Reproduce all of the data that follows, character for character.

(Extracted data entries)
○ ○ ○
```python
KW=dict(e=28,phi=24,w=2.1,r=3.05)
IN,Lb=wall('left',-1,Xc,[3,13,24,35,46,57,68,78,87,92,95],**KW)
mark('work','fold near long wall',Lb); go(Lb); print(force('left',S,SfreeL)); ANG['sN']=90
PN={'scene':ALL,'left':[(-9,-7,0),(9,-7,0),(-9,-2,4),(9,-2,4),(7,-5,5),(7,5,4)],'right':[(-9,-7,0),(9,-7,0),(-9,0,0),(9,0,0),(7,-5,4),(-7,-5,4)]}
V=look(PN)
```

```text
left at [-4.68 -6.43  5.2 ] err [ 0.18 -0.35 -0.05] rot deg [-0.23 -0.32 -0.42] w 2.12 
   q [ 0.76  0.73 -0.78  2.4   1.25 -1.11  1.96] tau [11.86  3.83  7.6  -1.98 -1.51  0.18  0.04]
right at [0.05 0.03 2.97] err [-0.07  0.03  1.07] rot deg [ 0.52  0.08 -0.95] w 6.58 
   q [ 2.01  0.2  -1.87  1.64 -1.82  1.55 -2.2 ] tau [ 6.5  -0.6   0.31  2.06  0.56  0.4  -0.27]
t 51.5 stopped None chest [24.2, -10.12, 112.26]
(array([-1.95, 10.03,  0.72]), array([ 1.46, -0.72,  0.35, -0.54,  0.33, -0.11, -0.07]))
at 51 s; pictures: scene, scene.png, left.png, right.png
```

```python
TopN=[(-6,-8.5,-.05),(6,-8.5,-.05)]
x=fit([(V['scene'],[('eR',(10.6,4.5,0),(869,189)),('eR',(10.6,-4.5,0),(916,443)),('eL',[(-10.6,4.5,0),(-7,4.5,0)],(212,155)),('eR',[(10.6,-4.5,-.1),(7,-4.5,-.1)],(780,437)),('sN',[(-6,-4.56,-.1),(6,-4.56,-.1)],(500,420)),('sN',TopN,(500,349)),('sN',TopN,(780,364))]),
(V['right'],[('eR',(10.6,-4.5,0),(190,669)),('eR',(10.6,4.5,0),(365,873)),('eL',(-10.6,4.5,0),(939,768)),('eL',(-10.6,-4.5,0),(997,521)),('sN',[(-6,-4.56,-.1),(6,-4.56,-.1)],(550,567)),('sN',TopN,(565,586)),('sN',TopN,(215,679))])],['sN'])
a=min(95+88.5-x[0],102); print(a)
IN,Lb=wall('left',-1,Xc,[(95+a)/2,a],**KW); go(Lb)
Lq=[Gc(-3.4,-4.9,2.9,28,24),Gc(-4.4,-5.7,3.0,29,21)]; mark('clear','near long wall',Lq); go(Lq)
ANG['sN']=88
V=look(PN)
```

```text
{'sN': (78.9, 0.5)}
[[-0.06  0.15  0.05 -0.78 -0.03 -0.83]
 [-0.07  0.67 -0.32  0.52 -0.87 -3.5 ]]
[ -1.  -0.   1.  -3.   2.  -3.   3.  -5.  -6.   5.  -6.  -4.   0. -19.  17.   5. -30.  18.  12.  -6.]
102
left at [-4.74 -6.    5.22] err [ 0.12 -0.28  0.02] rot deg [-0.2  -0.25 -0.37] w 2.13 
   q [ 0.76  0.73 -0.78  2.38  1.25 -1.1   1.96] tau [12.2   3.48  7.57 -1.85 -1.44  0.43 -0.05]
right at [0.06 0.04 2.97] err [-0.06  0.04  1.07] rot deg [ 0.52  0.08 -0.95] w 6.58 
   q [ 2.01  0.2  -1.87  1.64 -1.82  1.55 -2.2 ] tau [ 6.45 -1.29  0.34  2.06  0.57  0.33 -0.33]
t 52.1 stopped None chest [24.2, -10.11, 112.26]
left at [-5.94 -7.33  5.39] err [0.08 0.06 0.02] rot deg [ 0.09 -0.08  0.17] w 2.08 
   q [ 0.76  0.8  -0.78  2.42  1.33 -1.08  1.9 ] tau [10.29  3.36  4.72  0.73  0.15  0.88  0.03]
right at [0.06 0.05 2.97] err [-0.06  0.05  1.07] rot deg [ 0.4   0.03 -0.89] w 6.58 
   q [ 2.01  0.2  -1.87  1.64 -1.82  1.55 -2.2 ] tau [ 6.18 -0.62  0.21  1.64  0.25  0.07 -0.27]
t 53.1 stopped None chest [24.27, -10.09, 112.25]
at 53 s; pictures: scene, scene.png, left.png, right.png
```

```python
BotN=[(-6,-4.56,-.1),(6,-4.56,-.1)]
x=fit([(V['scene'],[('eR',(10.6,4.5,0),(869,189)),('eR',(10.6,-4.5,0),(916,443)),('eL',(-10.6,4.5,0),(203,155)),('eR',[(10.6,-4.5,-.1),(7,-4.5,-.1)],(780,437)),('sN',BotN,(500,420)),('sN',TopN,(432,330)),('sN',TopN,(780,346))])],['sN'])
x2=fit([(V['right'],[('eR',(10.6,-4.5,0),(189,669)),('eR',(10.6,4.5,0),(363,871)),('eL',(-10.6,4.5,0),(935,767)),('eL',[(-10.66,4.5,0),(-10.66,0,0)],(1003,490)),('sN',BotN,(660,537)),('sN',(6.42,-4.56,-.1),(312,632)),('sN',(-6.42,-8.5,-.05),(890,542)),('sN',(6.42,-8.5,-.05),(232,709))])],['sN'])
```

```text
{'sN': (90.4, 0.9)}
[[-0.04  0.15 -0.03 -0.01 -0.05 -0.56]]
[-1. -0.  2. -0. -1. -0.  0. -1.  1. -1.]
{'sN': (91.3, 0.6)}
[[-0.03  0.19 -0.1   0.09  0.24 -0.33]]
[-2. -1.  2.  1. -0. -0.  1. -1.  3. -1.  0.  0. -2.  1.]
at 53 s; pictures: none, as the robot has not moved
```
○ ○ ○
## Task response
```python
KW=dict(e=28,phi=24,w=2.1,r=3.05)
IN,Lb=wall('left',-1,Xc,[3,13,24,35,46,57,68,78,87,92,95],**KW)
mark('work','fold near long wall',Lb); go(Lb); print(force('left',S,SfreeL)); ANG['sN']=90
PN={'scene':ALL,'left':[(-9,-7,0),(9,-7,0),(-9,-2,4),(9,-2,4),(7,-5,5),(7,5,4)],'right':[(-9,-7,0),(9,-7,0),(-9,0,0),(9,0,0),(7,-5,4),(-7,-5,4)]}
V=look(PN)
```

```text
left at [-4.68 -6.43  5.2 ] err [ 0.18 -0.35 -0.05] rot deg [-0.23 -0.32 -0.42] w 2.12 
   q [ 0.76  0.73 -0.78  2.4   1.25 -1.11  1.96] tau [11.86  3.83  7.6  -1.98 -1.51  0.18  0.04]
right at [0.05 0.03 2.97] err [-0.07  0.03  1.07] rot deg [ 0.52  0.08 -0.95] w 6.58 
   q [ 2.01  0.2  -1.87  1.64 -1.82  1.55 -2.2 ] tau [ 6.5  -0.6   0.31  2.06  0.56  0.4  -0.27]
t 51.5 stopped None chest [24.2, -10.12, 112.26]
(array([-1.95, 10.03,  0.72]), array([ 1.46, -0.72,  0.35, -0.54,  0.33, -0.11, -0.07]))
at 51 s; pictures: scene, scene.png, left.png, right.png
```

```python
TopN=[(-6,-8.5,-.05),(6,-8.5,-.05)]
x=fit([(V['scene'],[('eR',(10.6,4.5,0),(869,189)),('eR',(10.6,-4.5,0),(916,443)),('eL',[(-10.6,4.5,0),(-7,4.5,0)],(212,155)),('eR',[(10.6,-4.5,-.1),(7,-4.5,-.1)],(780,437)),('sN',[(-6,-4.56,-.1),(6,-4.56,-.1)],(500,420)),('sN',TopN,(500,349)),('sN',TopN,(780,364))]),
(V['right'],[('eR',(10.6,-4.5,0),(190,669)),('eR',(10.6,4.5,0),(365,873)),('eL',(-10.6,4.5,0),(939,768)),('eL',(-10.6,-4.5,0),(997,521)),('sN',[(-6,-4.56,-.1),(6,-4.56,-.1)],(550,567)),('sN',TopN,(565,586)),('sN',TopN,(215,679))])],['sN'])
a=min(95+88.5-x[0],102); print(a)
IN,Lb=wall('left',-1,Xc,[(95+a)/2,a],**KW); go(Lb)
Lq=[Gc(-3.4,-4.9,2.9,28,24),Gc(-4.4,-5.7,3.0,29,21)]; mark('clear','near long wall',Lq); go(Lq)
ANG['sN']=88
V=look(PN)
```

```text
{'sN': (78.9, 0.5)}
[[-0.06  0.15  0.05 -0.78 -0.03 -0.83]
 [-0.07  0.67 -0.32  0.52 -0.87 -3.5 ]]
[ -1.  -0.   1.  -3.   2.  -3.   3.  -5.  -6.   5.  -6.  -4.   0. -19.  17.   5. -30.  18.  12.  -6.]
102
left at [-4.74 -6.    5.22] err [ 0.12 -0.28  0.02] rot deg [-0.2  -0.25 -0.37] w 2.13 
   q [ 0.76  0.73 -0.78  2.38  1.25 -1.1   1.96] tau [12.2   3.48  7.57 -1.85 -1.44  0.43 -0.05]
right at [0.06 0.04 2.97] err [-0.06  0.04  1.07] rot deg [ 0.52  0.08 -0.95] w 6.58 
   q [ 2.01  0.2  -1.87  1.64 -1.82  1.55 -2.2 ] tau [ 6.45 -1.29  0.34  2.06  0.57  0.33 -0.33]
t 52.1 stopped None chest [24.2, -10.11, 112.26]
left at [-5.94 -7.33  5.39] err [0.08 0.06 0.02] rot deg [ 0.09 -0.08  0.17] w 2.08 
   q [ 0.76  0.8  -0.78  2.42  1.33 -1.08  1.9 ] tau [10.29  3.36  4.72  0.73  0.15  0.88  0.03]
right at [0.06 0.05 2.97] err [-0.06  0.05  1.07] rot deg [ 0.4   0.03 -0.89] w 6.58 
   q [ 2.01  0.2  -1.87  1.64 -1.82  1.55 -2.2 ] tau [ 6.18 -0.62  0.21  1.64  0.25  0.07 -0.27]
t 53.1 stopped None chest [24.27, -10.09, 112.25]
at 53 s; pictures: scene, scene.png, left.png, right.png
```

```python
BotN=[(-6,-4.56,-.1),(6,-4.56,-.1)]
x=fit([(V['scene'],[('eR',(10.6,4.5,0),(869,189)),('eR',(10.6,-4.5,0),(916,443)),('eL',(-10.6,4.5,0),(203,155)),('eR',[(10.6,-4.5,-.1),(7,-4.5,-.1)],(780,437)),('sN',BotN,(500,420)),('sN',TopN,(432,330)),('sN',TopN,(780,346))])],['sN'])
x2=fit([(V['right'],[('eR',(10.6,-4.5,0),(189,669)),('eR',(10.6,4.5,0),(363,871)),('eL',(-10.6,4.5,0),(935,767)),('eL',[(-10.66,4.5,0),(-10.66,0,0)],(1003,490)),('sN',BotN,(660,537)),('sN',(6.42,-4.56,-.1),(312,632)),('sN',(-6.42,-8.5,-.05),(890,542)),('sN',(6.42,-8.5,-.05),(232,709))])],['sN'])
```

```text
{'sN': (90.4, 0.9)}
[[-0.04  0.15 -0.03 -0.01 -0.05 -0.56]]
[-1. -0.  2. -0. -1. -0.  0. -1.  1. -1.]
{'sN': (91.3, 0.6)}
[[-0.03  0.19 -0.1   0.09  0.24 -0.33]]
[-2. -1.  2.  1. -0. -0.  1. -1.  3. -1.  0.  0. -2.  1.]
at 53 s; pictures: none, as the robot has not moved
```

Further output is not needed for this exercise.